After an unreasonably long hiatus, I am now once more able to carve out time for this blog. I hope to never abandon you for so long again. And now, for the latest installment . . .

On Saturday, November 17, while at the National Communication Association conference in Orlando, FL, I attended a performance by Tallahassee-based performance troupe Mickee Faust, and I really liked it. I liked their intentionally bad jokes. I liked their skewering of the bourgeois dessert negotiation. I liked their Alice in Wonderland take on the TEA Party. I was with them the whole way.

I was even with them when they sang a song about abortion and the constitution dressed as Supreme Court justices and then put on Klan hoods. At least at first. Or, it didn’t jolt me out of the space of watching the performance or make me want to walk out or anything. I texted a picture of it to my colleague who studies the rhetoric of race and sexuality in Supreme Court decisions, like “you missed this!”

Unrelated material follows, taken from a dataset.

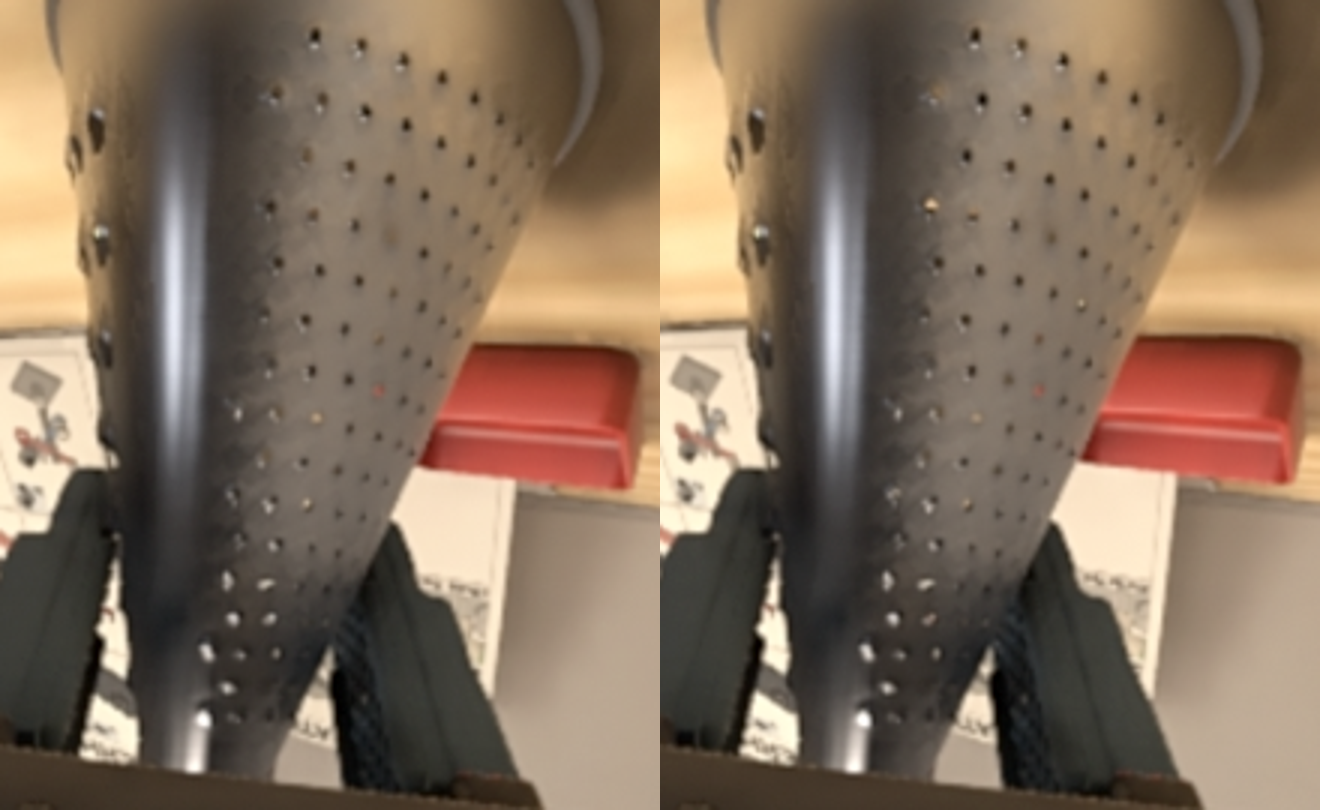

But afterwards I found myself really wanting to talk about it. I showed my conference roommate the picture. I texted it to my two friend-colleagues with whom I discuss race and sexuality. I didn’t know why, yet. I just needed to tell people.

It wasn’t until one friend wrote back “What?! I do not understand! Why aren’t people objecting? This seems really wrong” that I was able to identify what I was feeling as unsettled. So then, a couple more texts with that friend and the other one who whom I’d sent it, and a phone call, and I figured I needed to blog about it. (As, to be honest, was suggested by the friend quoted above.)

Abortion rights are important. The denial of abortion rights is absolutely a means by which women have it enforced on them that they are second class citizens. (And non-uterus-having humans are also reminded that uterus-havers are inferior and incapable of making their own decisions about said baby-incubating organ.)

This is not the same as a systematic campaign of violence intended to terrorize a population.

There is a case to be made for systematic terror campaigns against abortion doctors—but even then it is nothing like the same scale. This is not a case where every member of a population lives under the constant threat of being identified as a target when visually identified through racist optics.

When you compare everything to the worst-case scenario, the worst-case scenario loses its meaning. As my colleague T.J. Tallie put it in discussing how people have been responding to the recent escalation of violence between Israel and Hamas in Gaza, “can we not directly compare nations to Nazis right now? Not to make Nazis particularly ‘evil’, but it cheapens the historical reality.”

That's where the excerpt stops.